It might also be prudent to have on hand a surplus of intelligence, but if the tone and quality of the colonel's thought is representative of what passes for wisdom in the head of the American government, where then is the hope of confronting the "hugely complex" challenges of the twenty-first century with anything other than a childish belief in magic? After reading the transcript of the presentation to the New America Foundation, I watched the rerun of the television broadcast, which, unhappily, didn't correct the impression of a charismatic Christian speaking in tongues. I could see that the colonel was probably a very nice man, earnest and well-intentioned, proceeding diligently from power point to power point, here to help and not to hurt, but so lost in the ritual language of bureaucratic abstraction that although he presumably knew what he was talking about, he undoubtedly didn't know that what he was talking about wasn't worth knowing.

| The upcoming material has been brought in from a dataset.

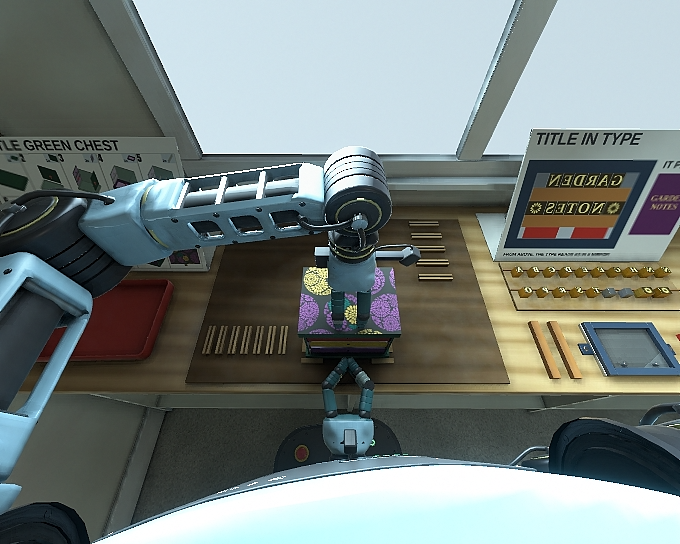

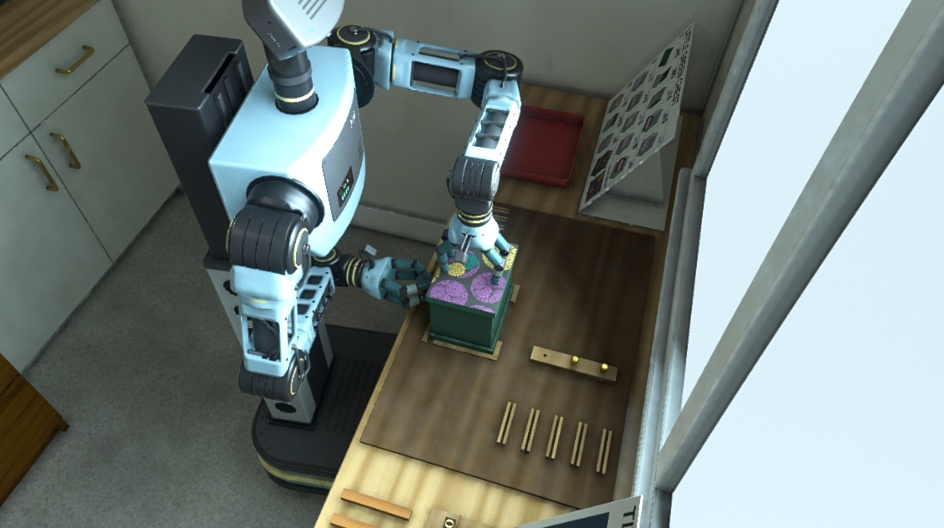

More than once he repeated a dire warning with the emphasis of implied exclamation points ("problems are brewing! problems are brewing! ... My army right now is truly in bad shape - truly in bad shape!"), but when something goes wrong in America it isn't because anybody in government means to lie, cheat, steal, commit murder, or otherwise do harm. How could they? They're Americans and therefore good. It's never the people who are at fault; it's because the system is "dysfunctional", because the intelligence agencies "don't share", "never talk to each other", don't grasp the fact that everybody's "got to work together ... under leadership they trust and leadership that on basic issues they agree with ..."
It wasn't until I'd read through the colonel's cri de coeur for a second and third time that I began to understand how it could happen that so many of Washington's nominally well-informed politicians and journalists suffered so massive an intelligence failure prior to the invasion of Iraq, or why the same cloud of unknowing hadn't descended on the conversation in New York. By late January 2003, six weeks before the bombs fell on Baghdad, the Bush Administration's stated reasons for going to war already had been shown to be fraudulent, and despite the news media's doing their patriotic best not to notice what was wrong with the sales pitch, the swindle was a matter of public record - Andrew Card, the President's chief of staff, had suggested to the New York Times in September of 2002 that the timing of the assault on Baghdad was mostly a matter of marketing; the UN weapons inspectors during the autumn of that year had made numerous journeys to Iraq, finding no instruments of mass destruction; Saddam Hussein's supposed connection to Al Qaeda was clearly illusory; Vice President Cheney's intelligence operatives and those under contract to the CIA were quarreling openly in the newspapers about the data gathered from sources dubious and self-serving, reliable only to the extent that they could be trusted to say what they had been paid to say.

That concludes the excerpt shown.